As Citigroup's Hans Lorenzen showed yesterday, as a result of the global liquidity glut, which has pushed conventional assets to all time highs, a tangent has been a scramble for "alternatives" and resulted in the creation and dramatic rise of countless digital currencies such as Bitcoin and Ethereum. Citi effectively blamed the central banks for the cryptocoin phenomenon. 
Weidmann had a different take, and instead he focused on the consequences of this shift towards digitalisation which the Bundesbank president predicted, would be the main challenge faced by central banks. In an ironic twist, in order to challenge the "unofficial" digital currencies that have propagated in recent years, central banks have also been called on to create distinct official digital currencies, and allow citizens to bypass private sector lenders. As Weidmann explained, this will only make the next crisis worse: 
Allowing the public to hold claims on the central bank might make their liquid assets safer, because a central bank cannot become insolvent. This is an feature which will become relevant especially in times of crisis – when there will be a strong incentive for money holders to switch bank deposits into the official digital currency simply at the push of a button. But what might be a boon for savers in search of safety might be a bane for banks, as this makes a bank run potentially even easier. 
Essentially, Weidmann warned that digital currencies - whose flow can not be blocked by conventional means - make an instant bank run far more likely, and in creating the conditions for a run on bank deposits lenders would be short of liquidity and struggle to make loans. 

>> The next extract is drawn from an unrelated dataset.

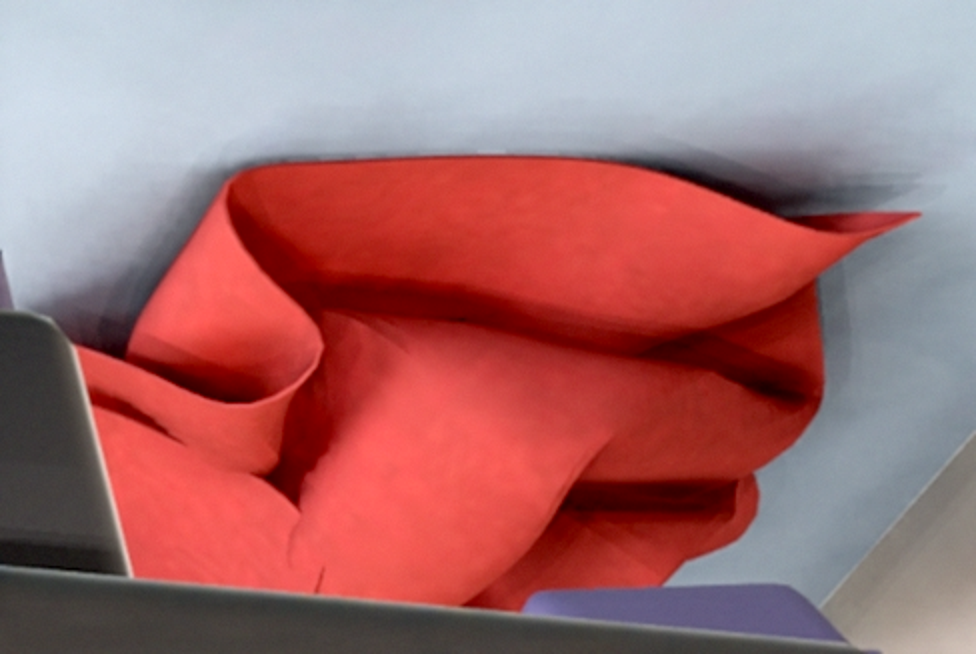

“My personal take on this is that central banks should strive to make existing payment systems more efficient and still faster than they already are – instant payment is the buzzword here,” the Bundesbank president said. “I am pretty confident that this will reduce most citizens’ interest in digital currencies.” - Zerohedge

And while there is still time for the game between centralized and decentralized money to be played out, one has to honestly ask if they thought that central banks and sovereign governments would really allow a private form of money to usurp their control and authority, and in the end either not try to ban it, or co-opt it with one of their own that they declare as legal tender.